0047 [INTERATIVO] Amigo de infância ou ficante, mas me traiu!

Ele disse que ficou com outra
Um amigo de infância virou “amizade colorida” e sempre saíamos juntos. No dia seguinte que saímos num final de semana ele me disse que tinha ficado com outra. Sem brigar falei que não queria mais ficar com ele, então disse que sentia por minha decisão. Ele jamais agiu assim! Estou perplexa, chateada, me sentindo usada e ferida com tudo, confusa e não sei como encarar a situação.
Cris, 19.

É muito comum situações de amizade intensa entre home e mulher ser confundida com amor. Tanto é fato que você assume a relação como “amizade colorida”. Veja que há o termo ‘amizade’. Não chegou a ser um “namoro preto e branco”, certo? Mas parece que isso estava claro a ele, e não a você. Ele sim estava curtindo ‘ficar’, e mesmo que queira se enganar, o envolvimento para você já tinha tomado outras proporções.

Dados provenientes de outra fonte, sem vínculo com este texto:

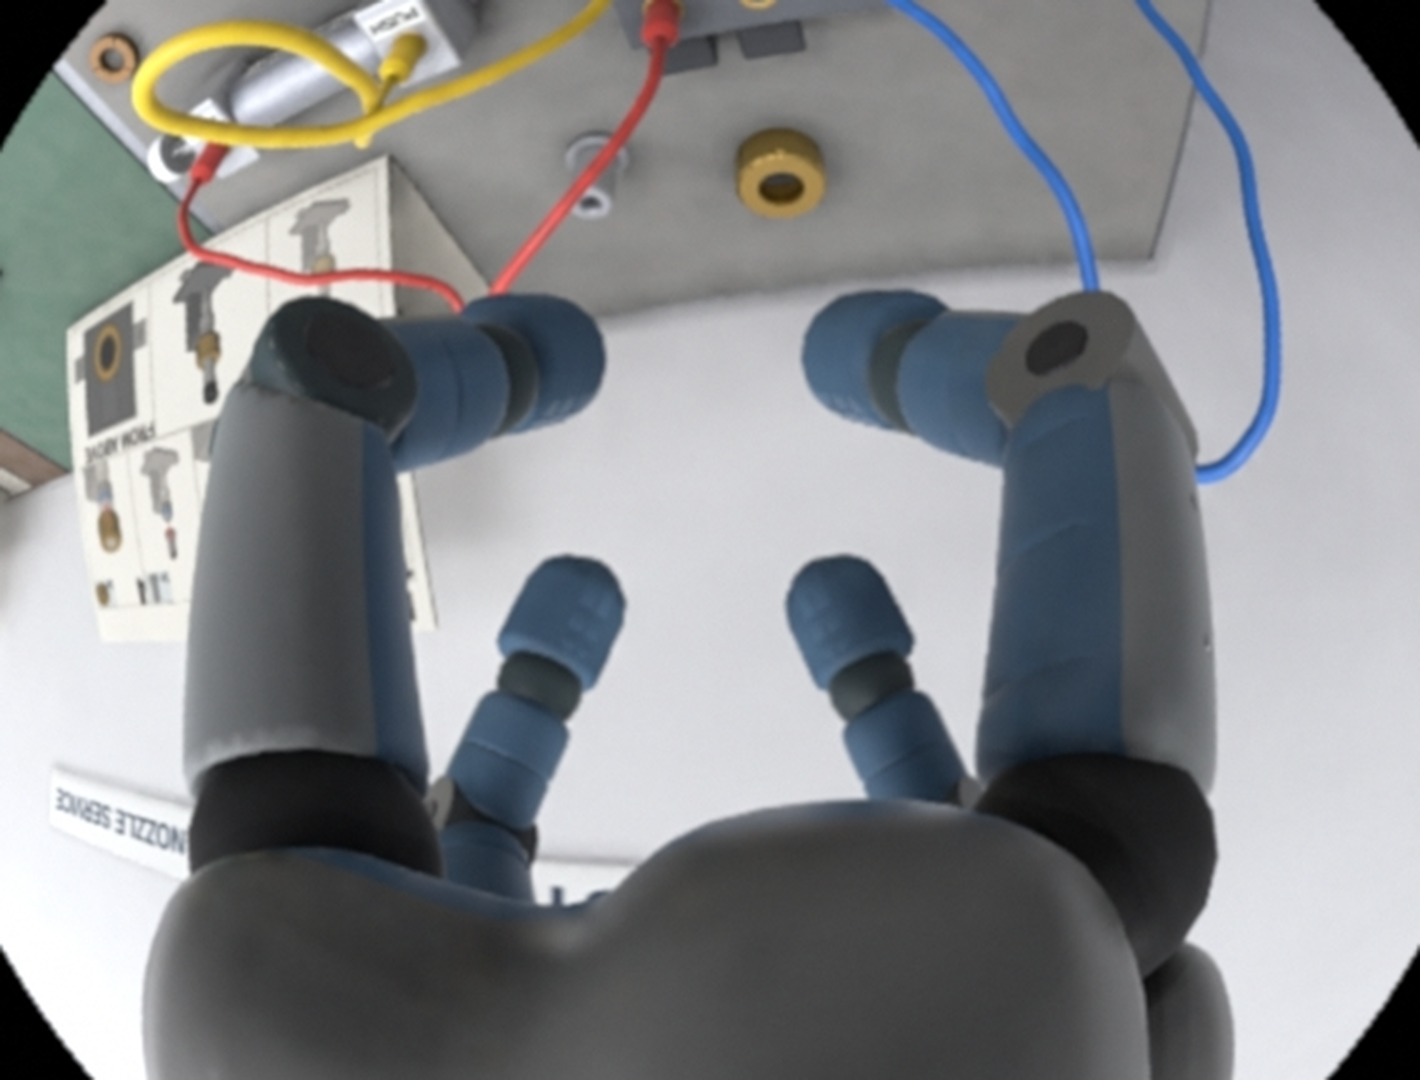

Em sua idade é mais fácil pensar que por ser amigo de infância o relacionamento tenha maiores chances de se consolidar. Também somos mais irresponsáveis com nossa vida afetiva, e apesar de tudo ser muito gostoso, as consequências chegam.

Mas você fala em perplexidade. Seria mesmo com o fato de ser incomum esse comportamento nele? Ou você não se deu conta do quanto alimentou mais expectativas que ele? Ou por você ter sido deixada? Será que estaria perplexa se estivesse desejando se desvencilhar dele, por exemplo? Parece-me ser esse um início para suas reflexões.